A government bleak room filled with government people. How
much an hour were they all collectively costing? At least £300.
And my word, had they ever produced a lot of paper. Was this why
the surrounding hills were so bare of trees?
They had compiled a list of 31 reasons why Mark should be
kept from his kids. But the sight of me made everyone as as jumpy as cats. Because
it is easy to make up accusations against a family on a scheme when everything
is played out behind closed doors. It ain’t so easy when there is a fresh pair
of eyes. It ain’t so easy when there is a nuisance factor from that First Base
place where they are all too ready to pick up the phone to MSPs and
journalists. And all of a sudden they wanted to get rid of as many of the 31
accusations as they could. And all of a sudden everyone wanted to make nice
with Mark. And he found it hard to contain his anger at this transformation
from them acting out like spiteful teachers into the epitome of a caring state.

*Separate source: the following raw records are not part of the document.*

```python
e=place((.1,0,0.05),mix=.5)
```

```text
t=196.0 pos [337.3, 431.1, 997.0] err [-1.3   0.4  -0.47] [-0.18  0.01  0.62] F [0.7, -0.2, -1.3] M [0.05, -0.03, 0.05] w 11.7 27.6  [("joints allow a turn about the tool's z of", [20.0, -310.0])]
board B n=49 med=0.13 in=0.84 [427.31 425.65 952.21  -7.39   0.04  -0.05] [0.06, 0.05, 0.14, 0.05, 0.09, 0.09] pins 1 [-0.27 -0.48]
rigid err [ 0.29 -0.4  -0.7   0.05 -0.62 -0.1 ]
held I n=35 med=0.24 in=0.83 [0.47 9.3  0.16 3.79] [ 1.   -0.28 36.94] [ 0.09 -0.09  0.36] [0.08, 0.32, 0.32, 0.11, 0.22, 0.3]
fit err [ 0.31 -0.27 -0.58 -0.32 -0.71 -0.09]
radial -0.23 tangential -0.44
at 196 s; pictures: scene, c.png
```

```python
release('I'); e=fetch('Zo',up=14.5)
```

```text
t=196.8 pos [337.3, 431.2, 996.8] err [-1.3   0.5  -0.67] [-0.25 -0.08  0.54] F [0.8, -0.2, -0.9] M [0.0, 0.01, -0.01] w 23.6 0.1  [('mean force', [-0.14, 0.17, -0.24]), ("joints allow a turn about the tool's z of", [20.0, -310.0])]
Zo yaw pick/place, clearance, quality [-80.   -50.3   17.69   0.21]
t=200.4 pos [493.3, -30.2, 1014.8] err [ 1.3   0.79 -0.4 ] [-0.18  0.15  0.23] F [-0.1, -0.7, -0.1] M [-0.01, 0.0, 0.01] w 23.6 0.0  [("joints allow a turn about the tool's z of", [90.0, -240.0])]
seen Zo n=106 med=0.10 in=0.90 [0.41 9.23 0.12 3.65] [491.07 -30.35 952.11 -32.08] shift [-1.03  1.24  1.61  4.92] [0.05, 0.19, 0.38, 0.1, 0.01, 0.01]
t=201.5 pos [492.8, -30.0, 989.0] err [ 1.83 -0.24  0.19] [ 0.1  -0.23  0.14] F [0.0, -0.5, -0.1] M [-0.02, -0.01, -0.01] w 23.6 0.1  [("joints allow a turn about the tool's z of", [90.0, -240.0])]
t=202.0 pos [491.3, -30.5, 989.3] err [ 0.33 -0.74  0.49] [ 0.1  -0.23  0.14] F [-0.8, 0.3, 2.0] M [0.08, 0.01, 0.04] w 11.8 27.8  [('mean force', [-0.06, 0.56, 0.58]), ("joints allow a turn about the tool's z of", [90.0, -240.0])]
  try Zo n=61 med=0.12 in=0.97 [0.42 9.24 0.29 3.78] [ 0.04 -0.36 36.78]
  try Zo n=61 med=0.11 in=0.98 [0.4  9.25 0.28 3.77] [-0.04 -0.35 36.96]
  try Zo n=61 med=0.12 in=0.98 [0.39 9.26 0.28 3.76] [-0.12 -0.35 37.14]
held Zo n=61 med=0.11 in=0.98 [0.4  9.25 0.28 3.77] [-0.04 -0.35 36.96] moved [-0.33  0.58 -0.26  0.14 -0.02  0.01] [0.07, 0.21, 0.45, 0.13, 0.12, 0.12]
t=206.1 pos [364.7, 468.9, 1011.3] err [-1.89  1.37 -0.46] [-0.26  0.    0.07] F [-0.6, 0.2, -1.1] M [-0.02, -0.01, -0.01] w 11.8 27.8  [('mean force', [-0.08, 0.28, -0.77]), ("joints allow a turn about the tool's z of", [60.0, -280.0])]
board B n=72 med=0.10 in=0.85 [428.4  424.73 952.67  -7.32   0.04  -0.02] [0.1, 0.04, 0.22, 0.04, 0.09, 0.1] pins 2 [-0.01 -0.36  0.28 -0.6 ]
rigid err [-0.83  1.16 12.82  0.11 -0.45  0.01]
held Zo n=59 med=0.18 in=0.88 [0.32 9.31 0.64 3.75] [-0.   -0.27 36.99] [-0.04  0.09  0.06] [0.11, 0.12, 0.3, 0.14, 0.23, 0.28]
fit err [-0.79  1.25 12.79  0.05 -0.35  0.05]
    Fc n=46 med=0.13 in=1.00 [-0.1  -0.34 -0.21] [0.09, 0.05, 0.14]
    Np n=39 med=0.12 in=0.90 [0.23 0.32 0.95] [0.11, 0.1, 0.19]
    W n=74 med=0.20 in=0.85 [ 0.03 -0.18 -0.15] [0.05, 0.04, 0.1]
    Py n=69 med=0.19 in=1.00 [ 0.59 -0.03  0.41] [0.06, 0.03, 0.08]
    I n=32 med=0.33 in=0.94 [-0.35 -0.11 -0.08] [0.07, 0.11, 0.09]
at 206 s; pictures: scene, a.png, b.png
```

They started out with reams of paper describing Mark as some
kind of cross between Rambo and a rabid dog. But after half an hour they wanted
to tear it up and to kiss and make up. And they were just so very chuffed to
bits that he had found some help. And they assured him that they really,
really understood how all the nastiness he had been involved in down in good
old Basra city
must have made things hard for him.
But they didn’t of course.
All they understood was that the big man with the frightened
eyes couldn’t be hidden away in a filing cabinet any more. The quick fix option
had been taken away by the unspoken threat of politicians and journalists being
roped in.
And a tiny piece of forgotten fallout from a war we are
trying as hard as we can to forget was suddenly not so easy to forget any more.
I am pretty confident that things will turn out OK for Mark.
He is still young and he hasn’t allowed the nightmares to turn him into an
addict. He's a good guy. I like to think that in a year’s time he will see getting banged
up for a week on remand was the best thing that ever happened to him. Because
in the jail was Kevin and Kevin was able to open a door onto some better times.
Let’s hope so.
But if it does, it will be the exception and not the rule.
It won’t be long before we have all but forgotten our adventures
in Iraq and Afghanistan.
There will be new stuff to hold our attention. And what of the hundred and
fifty thousand men and women who walked those streets of violence and hate?
Well they will also be forgotten. Just like we have forgotten those that once
upon a time patrolled the streets of hate off the Lower Falls Rd and the Bogside.
Forgotten fallout from forgotten wars.
Powerful writing, our so called lords and masters should be ashamed, I suspect they are not.
ReplyDeleteI hope "Mark" gets better and his life turns around, to the good of his health and his family.